While these ancillary activities generate revenue, the big bucks still come from corporate events. “Tapping corporate events made our business model viable,” says Saran. Corporate firms are scheduling time for team building and wellness activities, as well as inter- and intra- corporate tournaments. For sports management firms, this has provided a good medium to promote games like tennis, table tennis, badminton, football and golf, with a set number of events organized each year. “We are soon going to enter the corporate sector, and we want to franchise the concept with our brand,” says Shah.
Root Sports used this as a launch strategy in 2007 with a tennis ball cricket tournament that had 32 companies compete with each other for a big cash prize of Rs 1.2 lakh. Sportz Village, too, jumped straight to corporate events in 2004 after its first vertical bombed. Being a sports consultant to corporate events generated a flow of money, while Majumdar experimented with multiple models, staying connected and flexible with the market. “Each model made sense at that time; we felt it won’t stop making marketing sense, hence kept it,” he says, referring to the four different businesses incubated under Sportz Village over the last six years.
Intgrating technology into business, Majumdar launched Mera Sports in 2006-07 as a multi-channel, social networking platform in sports. The beta model is slated to go live in a few months, while the help line is already live for queries. In the same year, he added another vertical: ticketing. He bought rights to be the hospitality agents for 2007-World Cup. Since then, he has extended this arm to Formula 1, too. Giving this opportunity an extra edge is Saran’s SPT, currently the only player in the sector with a full-fledged sports tourism arm. This vertical organizes everything from tickets, travel logistics, and stay to international events like the British Golf Tournament.
As a parallel business opportunity, Kamath is now in the process of developing a training program for retired cricketers—a post-career management communication program for becoming sports commentators and coaches. Similarly, Saran’s SPT has tied up with the World Golf Federation, training retired golfers to become instructors. “With the number of golf courses growing, there is a massive shortage of trained instructors.” says Saran.
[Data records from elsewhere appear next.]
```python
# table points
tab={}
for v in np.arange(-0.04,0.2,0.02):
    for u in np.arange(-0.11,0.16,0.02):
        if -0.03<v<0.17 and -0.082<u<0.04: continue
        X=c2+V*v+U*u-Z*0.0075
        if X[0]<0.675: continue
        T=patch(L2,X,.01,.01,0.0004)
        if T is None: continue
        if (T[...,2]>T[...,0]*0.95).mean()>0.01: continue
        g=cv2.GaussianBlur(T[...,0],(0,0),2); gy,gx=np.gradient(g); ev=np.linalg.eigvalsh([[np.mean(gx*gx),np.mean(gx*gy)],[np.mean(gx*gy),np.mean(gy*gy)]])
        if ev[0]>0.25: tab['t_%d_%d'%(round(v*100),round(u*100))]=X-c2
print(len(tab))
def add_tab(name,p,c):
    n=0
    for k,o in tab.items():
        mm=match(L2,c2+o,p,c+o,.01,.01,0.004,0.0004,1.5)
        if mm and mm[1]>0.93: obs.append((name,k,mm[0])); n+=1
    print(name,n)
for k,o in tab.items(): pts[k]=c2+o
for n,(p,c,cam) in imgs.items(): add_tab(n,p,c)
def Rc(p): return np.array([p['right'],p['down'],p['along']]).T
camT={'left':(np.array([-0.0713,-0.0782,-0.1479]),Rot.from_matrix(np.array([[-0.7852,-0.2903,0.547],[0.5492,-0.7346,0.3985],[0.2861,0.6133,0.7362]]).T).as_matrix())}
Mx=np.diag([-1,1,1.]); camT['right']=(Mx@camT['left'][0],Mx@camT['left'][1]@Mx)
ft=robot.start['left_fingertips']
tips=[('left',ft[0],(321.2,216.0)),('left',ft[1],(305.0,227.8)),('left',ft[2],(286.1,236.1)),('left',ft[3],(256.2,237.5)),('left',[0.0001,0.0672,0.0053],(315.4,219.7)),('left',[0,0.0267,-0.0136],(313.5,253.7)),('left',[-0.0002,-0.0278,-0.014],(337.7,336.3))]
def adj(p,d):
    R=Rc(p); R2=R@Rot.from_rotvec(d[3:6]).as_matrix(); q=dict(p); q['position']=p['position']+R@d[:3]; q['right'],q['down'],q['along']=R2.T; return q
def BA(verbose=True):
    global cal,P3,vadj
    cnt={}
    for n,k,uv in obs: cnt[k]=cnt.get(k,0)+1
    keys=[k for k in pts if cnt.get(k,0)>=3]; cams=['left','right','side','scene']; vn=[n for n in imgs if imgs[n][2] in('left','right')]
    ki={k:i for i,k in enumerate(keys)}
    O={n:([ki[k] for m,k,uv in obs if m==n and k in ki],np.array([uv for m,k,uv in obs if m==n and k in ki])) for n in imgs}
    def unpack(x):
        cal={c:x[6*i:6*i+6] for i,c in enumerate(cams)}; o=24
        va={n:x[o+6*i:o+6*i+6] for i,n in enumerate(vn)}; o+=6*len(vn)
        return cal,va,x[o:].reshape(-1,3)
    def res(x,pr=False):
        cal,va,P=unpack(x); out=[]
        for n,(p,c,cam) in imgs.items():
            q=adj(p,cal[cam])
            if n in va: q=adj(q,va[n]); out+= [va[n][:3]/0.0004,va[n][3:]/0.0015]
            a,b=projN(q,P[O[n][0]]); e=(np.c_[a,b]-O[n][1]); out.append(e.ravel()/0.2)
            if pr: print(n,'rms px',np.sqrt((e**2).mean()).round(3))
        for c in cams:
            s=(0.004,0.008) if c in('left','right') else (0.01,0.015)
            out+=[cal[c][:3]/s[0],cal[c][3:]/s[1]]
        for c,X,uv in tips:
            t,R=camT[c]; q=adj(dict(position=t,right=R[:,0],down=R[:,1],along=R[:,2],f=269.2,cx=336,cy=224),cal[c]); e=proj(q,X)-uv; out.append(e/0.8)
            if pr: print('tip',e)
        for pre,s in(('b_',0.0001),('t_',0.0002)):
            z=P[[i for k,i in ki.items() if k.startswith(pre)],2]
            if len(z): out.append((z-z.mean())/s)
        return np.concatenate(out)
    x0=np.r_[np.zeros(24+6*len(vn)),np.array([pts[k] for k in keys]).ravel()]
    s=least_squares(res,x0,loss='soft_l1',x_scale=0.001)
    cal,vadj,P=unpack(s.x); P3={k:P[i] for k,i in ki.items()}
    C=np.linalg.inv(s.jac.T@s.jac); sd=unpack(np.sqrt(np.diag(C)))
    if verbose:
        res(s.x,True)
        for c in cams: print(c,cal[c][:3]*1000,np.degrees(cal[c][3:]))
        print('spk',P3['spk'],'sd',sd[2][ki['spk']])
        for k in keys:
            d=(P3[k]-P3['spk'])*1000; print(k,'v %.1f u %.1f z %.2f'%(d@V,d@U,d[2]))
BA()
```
While the non-obvious opportunities are gaining traction in the sector, Sharma believes that the growth curve will be slow. Moreover, as the government’s priorities are focused on amenities and infrastructure, very little that can be expected by way of funds for the sports fraternity. “This industry has to be driven by the private sector—and a lot of passion,” claims Sharma. “Startups should get hold of a good fund, not a VC.” Alongside get the media heavily involved in your events and activities. Numbers always make for good viewing—this is where the untapped opportunity in tier II and tier III cities comes in.
While each sport-related venture and vertical seems to have found a target audience and is spinning money with it, the key question remains: who can churn out the best formula for success. “Companies should under promise and over deliver,” suggests Sharma. The trick, then, is to toy with your audience’s passion and boycott any returns on investment—for some time, at least.